GHSA-RPR9-RXV7-X643

Vulnerability from github – Published: 2026-05-14 18:26 – Updated: 2026-06-12 22:02
VLAI
Summary
Apostrophe has default XSS via `xmp` raw-text passthrough in `sanitize-html`
Details

Summary

Under the default configuration, sanitize-html can turn attacker-controlled content inside a disallowed xmp element into live HTML or JavaScript. This is a sanitizer bypass in the default disallowedTagsMode: 'discard' path and can lead to stored XSS in applications that render sanitized output back to users.

Details

In sanitize-html@2.17.3, the default nonTextTags list includes only script, style, textarea, and option in index.js lines 138-142. That means disallowed xmp tags are not treated as "drop the entire contents" tags.

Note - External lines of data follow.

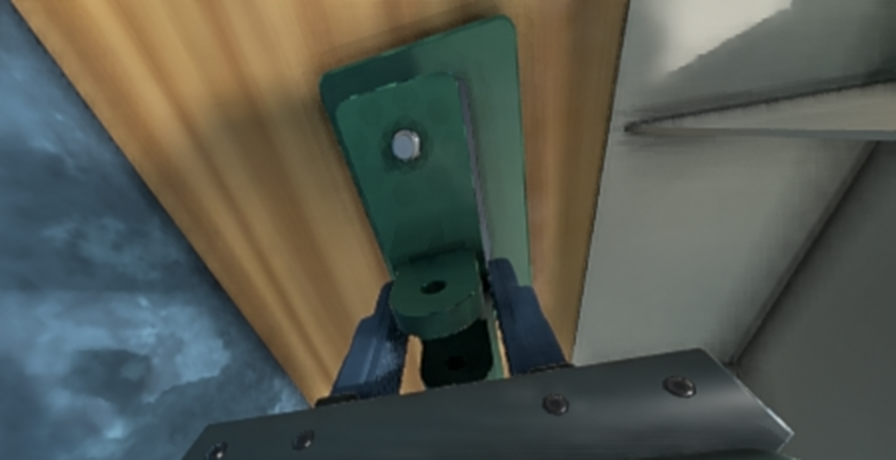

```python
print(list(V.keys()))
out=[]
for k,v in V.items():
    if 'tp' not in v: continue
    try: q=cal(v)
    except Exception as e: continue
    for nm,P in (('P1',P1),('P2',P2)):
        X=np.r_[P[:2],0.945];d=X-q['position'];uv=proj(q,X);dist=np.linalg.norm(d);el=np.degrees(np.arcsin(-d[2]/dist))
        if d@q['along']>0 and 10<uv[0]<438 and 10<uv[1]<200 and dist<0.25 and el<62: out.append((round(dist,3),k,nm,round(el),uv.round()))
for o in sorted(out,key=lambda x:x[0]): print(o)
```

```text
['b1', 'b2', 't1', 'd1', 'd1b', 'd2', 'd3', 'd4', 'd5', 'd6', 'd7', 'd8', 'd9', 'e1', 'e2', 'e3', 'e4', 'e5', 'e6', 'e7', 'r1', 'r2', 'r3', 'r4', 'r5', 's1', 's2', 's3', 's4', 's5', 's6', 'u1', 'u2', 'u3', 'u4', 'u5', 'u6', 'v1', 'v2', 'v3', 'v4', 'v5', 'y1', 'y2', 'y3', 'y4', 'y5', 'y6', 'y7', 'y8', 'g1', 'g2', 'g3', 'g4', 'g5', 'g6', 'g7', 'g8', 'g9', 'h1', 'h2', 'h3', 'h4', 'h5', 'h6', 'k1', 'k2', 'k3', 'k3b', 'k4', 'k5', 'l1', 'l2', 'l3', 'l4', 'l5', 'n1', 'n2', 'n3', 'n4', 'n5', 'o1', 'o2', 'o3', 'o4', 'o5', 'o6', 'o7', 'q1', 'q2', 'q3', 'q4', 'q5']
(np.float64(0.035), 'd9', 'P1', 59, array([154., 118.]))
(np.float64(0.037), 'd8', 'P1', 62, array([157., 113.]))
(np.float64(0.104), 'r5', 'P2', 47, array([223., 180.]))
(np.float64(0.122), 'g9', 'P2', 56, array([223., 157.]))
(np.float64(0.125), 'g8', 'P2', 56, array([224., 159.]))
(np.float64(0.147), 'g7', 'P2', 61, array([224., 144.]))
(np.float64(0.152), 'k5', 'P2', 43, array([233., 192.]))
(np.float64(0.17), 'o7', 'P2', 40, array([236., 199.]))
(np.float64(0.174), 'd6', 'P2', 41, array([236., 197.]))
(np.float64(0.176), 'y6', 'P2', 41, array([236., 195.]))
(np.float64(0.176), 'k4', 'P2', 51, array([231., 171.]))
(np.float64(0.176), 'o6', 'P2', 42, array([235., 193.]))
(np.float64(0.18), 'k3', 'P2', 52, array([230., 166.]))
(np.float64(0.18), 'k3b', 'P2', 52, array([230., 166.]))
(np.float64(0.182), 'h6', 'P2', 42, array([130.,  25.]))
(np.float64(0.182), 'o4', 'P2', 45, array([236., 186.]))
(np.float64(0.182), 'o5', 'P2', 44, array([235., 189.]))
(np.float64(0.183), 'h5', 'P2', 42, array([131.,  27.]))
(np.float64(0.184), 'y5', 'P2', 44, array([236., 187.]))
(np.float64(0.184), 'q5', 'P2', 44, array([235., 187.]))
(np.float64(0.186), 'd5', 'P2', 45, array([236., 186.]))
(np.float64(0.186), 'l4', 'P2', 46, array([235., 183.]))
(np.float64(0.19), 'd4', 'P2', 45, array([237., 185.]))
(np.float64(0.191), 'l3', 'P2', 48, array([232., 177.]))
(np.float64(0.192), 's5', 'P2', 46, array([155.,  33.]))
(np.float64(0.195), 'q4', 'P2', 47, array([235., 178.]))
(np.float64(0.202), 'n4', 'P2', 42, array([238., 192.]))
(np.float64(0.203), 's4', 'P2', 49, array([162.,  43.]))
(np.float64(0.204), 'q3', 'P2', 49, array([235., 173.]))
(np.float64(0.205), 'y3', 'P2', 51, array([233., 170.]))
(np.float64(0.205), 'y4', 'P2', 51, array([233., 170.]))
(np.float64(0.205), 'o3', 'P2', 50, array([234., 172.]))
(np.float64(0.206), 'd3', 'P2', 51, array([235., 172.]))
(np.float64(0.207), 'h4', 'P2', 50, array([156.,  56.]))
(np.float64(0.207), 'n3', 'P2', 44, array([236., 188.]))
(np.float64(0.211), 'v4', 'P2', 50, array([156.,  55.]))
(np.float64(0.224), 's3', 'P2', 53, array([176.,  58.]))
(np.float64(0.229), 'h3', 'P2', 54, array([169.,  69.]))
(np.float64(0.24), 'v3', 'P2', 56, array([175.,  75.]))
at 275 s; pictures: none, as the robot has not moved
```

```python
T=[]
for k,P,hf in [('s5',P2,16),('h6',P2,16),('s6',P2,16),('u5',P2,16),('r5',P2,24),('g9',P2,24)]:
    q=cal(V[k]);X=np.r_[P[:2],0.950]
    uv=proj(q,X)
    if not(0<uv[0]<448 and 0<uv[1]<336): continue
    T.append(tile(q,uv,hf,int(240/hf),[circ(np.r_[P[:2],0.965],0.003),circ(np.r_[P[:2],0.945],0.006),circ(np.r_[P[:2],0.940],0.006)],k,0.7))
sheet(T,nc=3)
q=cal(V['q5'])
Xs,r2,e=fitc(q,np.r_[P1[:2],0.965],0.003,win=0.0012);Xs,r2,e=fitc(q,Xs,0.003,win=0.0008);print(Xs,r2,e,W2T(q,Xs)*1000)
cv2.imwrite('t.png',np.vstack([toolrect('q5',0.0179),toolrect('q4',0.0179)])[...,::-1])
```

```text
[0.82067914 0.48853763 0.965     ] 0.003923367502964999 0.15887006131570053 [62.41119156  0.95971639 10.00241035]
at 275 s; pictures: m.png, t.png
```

Later, in the ontext handler at index.js lines 569-577, the code special-cases textarea and xmp and appends their text content directly to the output without escaping:

} else if ((options.disallowedTagsMode === 'discard' || options.disallowedTagsMode === 'completelyDiscard') && (tag === 'textarea' || tag === 'xmp')) {
  result += text;
}

Because htmlparser2 treats xmp as a raw-text element, markup inside xmp is parsed as text on input but becomes live markup again once it is appended unescaped to the sanitized output.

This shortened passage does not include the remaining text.